晧は白蛇を見た。白蛇も白霆をじっと見ていたが、晧の視線を感じたのか、きゅうと鳴いて鎌首を晧に向ける。
「挨拶ありがとうな。でも俺の連れが苦手みたいだからさ、この近辺を通る間だけ、眷族の皆に姿を見せないようにお願い出来るか?」
任せろとばかりに、きゅきゅうと鳴いた白蛇が晧から離れた。このまま森に帰るのだろうと思っていた白蛇は、何を思ったのかこれ見よがしとばかりに、白霆の立っているすぐ近くに進んでいく。
「……っ」
ちょっとした悪戯だったのだろう。
尾を軽く白霆の足に当てて、白蛇は森の中に消えていった。
残された彼は……。
「──あ……大丈夫か? 白霆」
驚いて泥濘に尻餅を付いてしまっていた。
晧がくすりと笑って差し伸べる手を、どこか釈然としないむすっとした表情を浮かべながら、白霆が掴む。
立ち上がる彼の子供っぽい様子に、晧は自分よりも体格のいい彼のことを何故か可愛らしいと思った。そしてふと思い出してしまうのだ。
昔、白蛇が怖くて自分の足を掴んで怯えていた白竜のことを。
白蛇は確か白竜のことを気に入っていた。友達になりたいのに怯える白竜が嫌だったのだろう。蛇身でぐるぐる巻きにしていたのを覚えている。助けてと、きゅうきゅう鳴く白竜を救助し、白蛇を諭したのは一度や二度ではない。

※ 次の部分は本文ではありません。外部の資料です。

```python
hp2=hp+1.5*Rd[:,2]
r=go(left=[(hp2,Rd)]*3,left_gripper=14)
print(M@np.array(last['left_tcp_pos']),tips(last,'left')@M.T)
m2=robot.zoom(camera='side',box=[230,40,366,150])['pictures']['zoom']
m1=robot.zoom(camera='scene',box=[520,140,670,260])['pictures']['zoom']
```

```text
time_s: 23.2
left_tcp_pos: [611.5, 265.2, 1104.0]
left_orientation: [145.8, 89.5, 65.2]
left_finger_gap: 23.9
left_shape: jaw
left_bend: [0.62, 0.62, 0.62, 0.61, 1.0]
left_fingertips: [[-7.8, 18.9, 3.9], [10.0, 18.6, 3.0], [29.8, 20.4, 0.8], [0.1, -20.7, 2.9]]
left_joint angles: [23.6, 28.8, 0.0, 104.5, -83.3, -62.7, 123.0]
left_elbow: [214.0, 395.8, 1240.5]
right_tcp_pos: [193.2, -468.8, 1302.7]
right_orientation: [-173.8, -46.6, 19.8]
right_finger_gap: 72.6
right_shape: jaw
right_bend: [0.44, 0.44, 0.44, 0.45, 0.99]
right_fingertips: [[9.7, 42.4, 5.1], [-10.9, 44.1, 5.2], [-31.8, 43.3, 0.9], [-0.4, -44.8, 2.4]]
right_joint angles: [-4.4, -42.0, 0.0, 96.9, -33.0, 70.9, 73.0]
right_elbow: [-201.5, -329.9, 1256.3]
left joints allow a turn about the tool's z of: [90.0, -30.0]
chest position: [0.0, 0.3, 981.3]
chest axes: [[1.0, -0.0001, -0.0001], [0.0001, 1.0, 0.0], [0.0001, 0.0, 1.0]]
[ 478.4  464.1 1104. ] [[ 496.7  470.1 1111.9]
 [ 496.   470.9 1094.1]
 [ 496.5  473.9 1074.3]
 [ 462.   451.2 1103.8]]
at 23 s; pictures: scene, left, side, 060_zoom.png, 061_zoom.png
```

その時の白竜の雰囲気と、今の白霆の雰囲気が似ている気がした。
だが本当に気がしただけだと晧は思い直す。
人と竜とでは、気配の根本のようなものの感じ方が全く違うのだ。
白霆は確かに『人』の気配がする。
こんなに図体の良い男を見て、あの時の小さな竜を思い出す自分がとても可笑しく感じられて、晧は再びくすりと笑った。
「泥濘に妖蛭がいなくて良かったな」
「全くです。こんなところ齧られてしまったら、薬も塗りにくいですし。晧に手伝って頂かないといけないですね」
「……っ対に塗らねぇ……!」
「あ、もし晧が齧られてしまったら、ちゃんと塗って差し上げますからね。すぐに治るようにとても丁寧に塗り込んで差し上げます」
「──……っっ対に! 塗らさねぇし、そもそも怪我しねぇ!」
辟易とした表情で言う晧に対し、先程の鬱々とした雰囲気をどこへいったのか。それとも笑われたことに対する腹いせか。
白霆がにっこりと笑ってそんなことを言ったのだ。